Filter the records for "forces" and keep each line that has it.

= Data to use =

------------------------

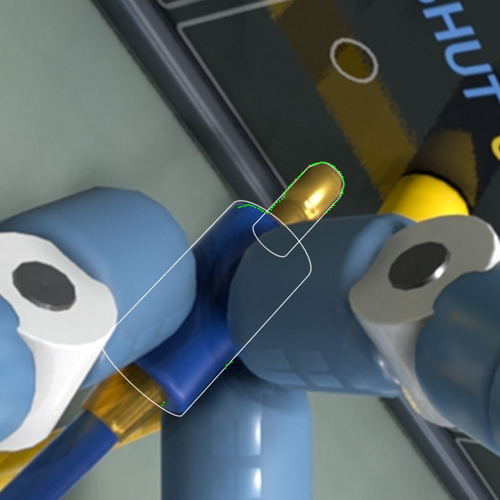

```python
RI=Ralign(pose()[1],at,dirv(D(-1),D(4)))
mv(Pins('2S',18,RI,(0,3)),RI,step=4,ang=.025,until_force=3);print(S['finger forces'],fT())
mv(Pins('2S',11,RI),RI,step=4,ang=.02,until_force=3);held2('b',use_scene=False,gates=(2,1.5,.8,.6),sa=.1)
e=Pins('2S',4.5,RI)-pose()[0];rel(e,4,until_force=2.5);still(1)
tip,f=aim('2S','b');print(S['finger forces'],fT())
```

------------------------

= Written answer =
mv(Pins('2S',18,RI,(0,3)),RI,step=4,ang=.025,until_force=3);print(S['finger forces'],fT())
tip,f=aim('2S','b');print(S['finger forces'],fT())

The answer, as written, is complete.